A escultura e as crenças religiosas

 

Desde que o Homem existe enquanto ser consciente, os seres humanos tentam compreender o mundo em seu redor e as forças responsáveis pela sua criação e manutenção, tanto no domínio físico – através da ciência –, como no metafísico – através da religião e da mitologia. Desde as crenças primordiais, que veneravam os espíritos e a natureza, até aos cultos poli e monoteístas atuais e passados, os homens e mulheres de todo o mundo tenderam e tendem a acreditar em entidades sobre-humanas e a dedicar-lhes orações e oferendas de modo a terem uma vida com circunstâncias mais favoráveis (antes e depois da morte).
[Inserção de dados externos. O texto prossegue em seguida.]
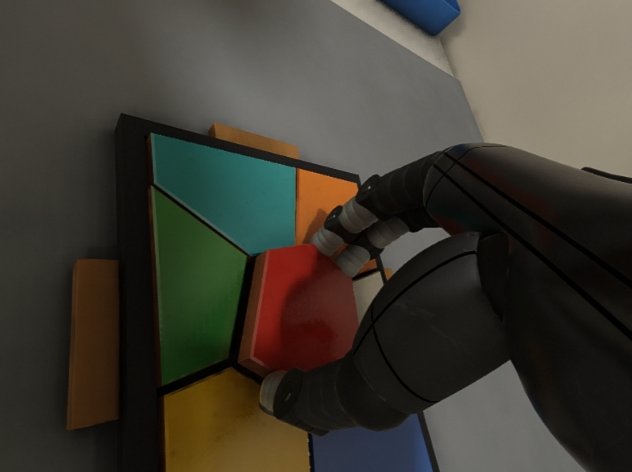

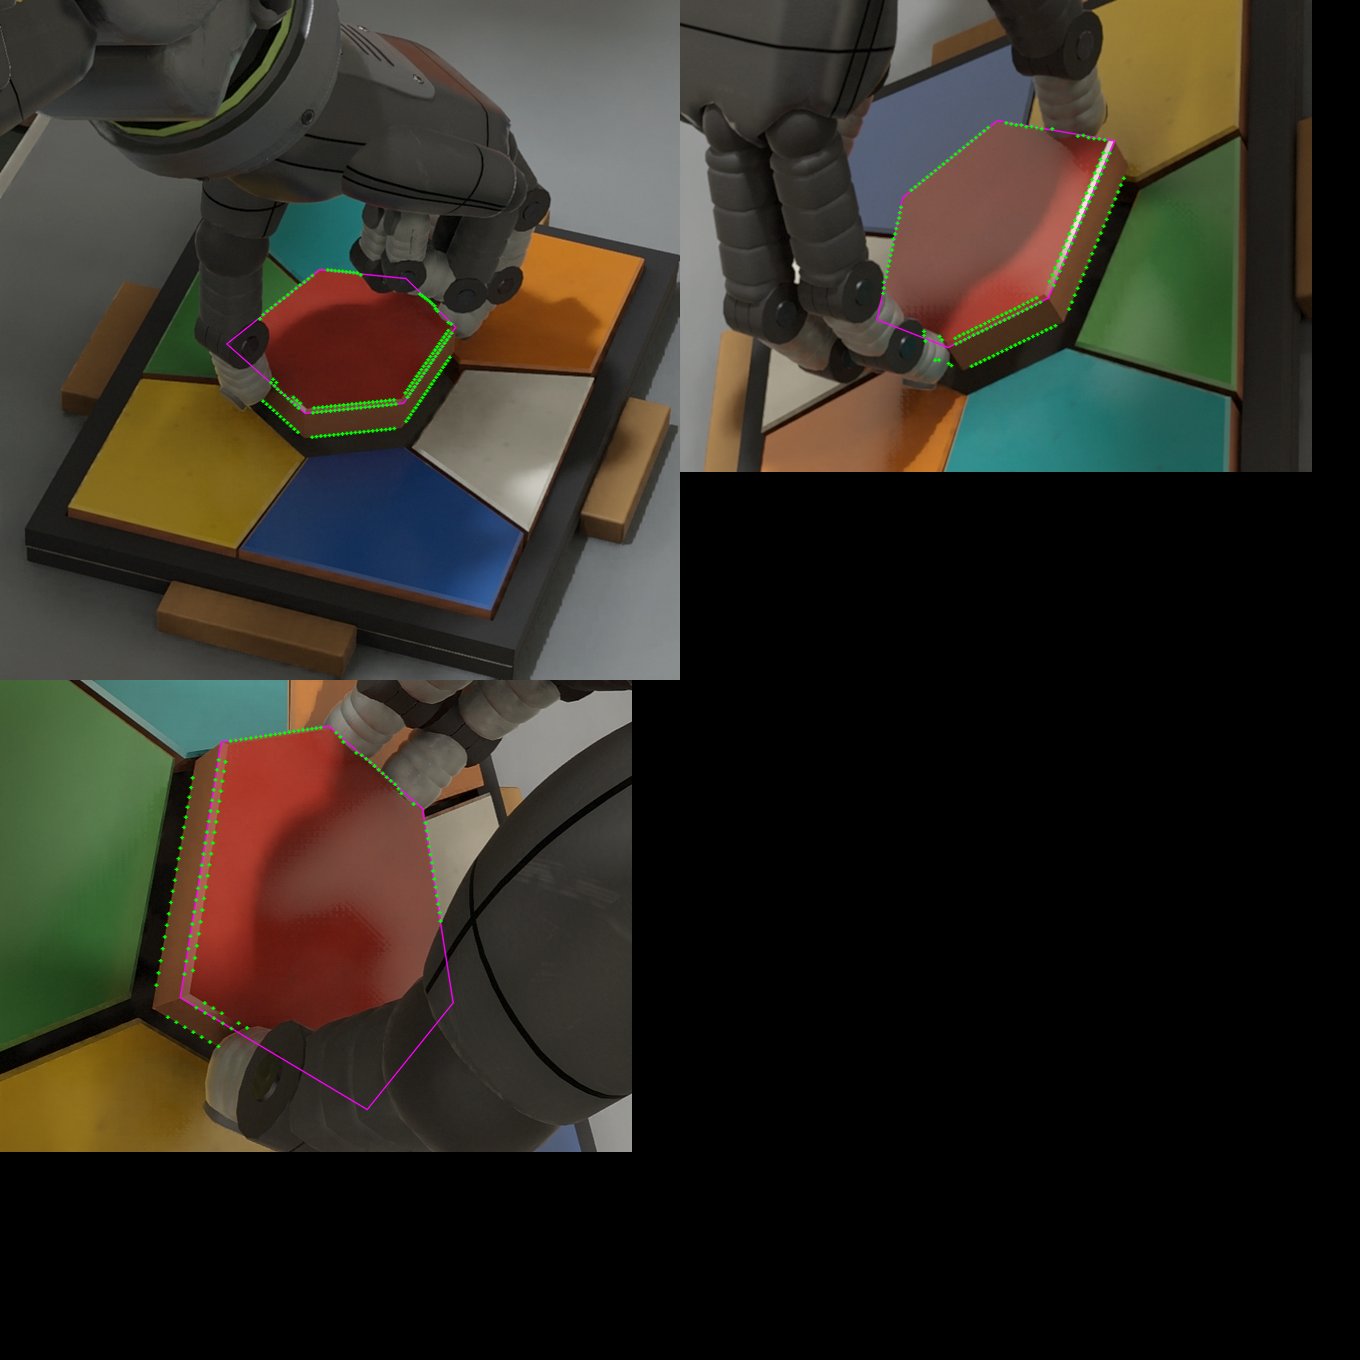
     A arte é outra das práticas que é intrínseca à consciência humana e é importante não apenas pela sua beleza, mas também por algo bem mais objetivo – a sua utilidade enquanto meio de expressar uma ideia. Como se costuma dizer, uma imagem vale mais do que mil palavras. Não é que as palavras não sejam importantes (como escreveria eu este texto sem palavras?): trata-se simplesmente do facto de a imagem demonstrar muito melhor – isto é, de forma mais compreensível e imediata – bastantes informações. Além disso, a arte é anterior à escrita. Considerando isto, torna-se natural que, desde a génese da arte, esta tenha estado associada às crenças sobrenaturais.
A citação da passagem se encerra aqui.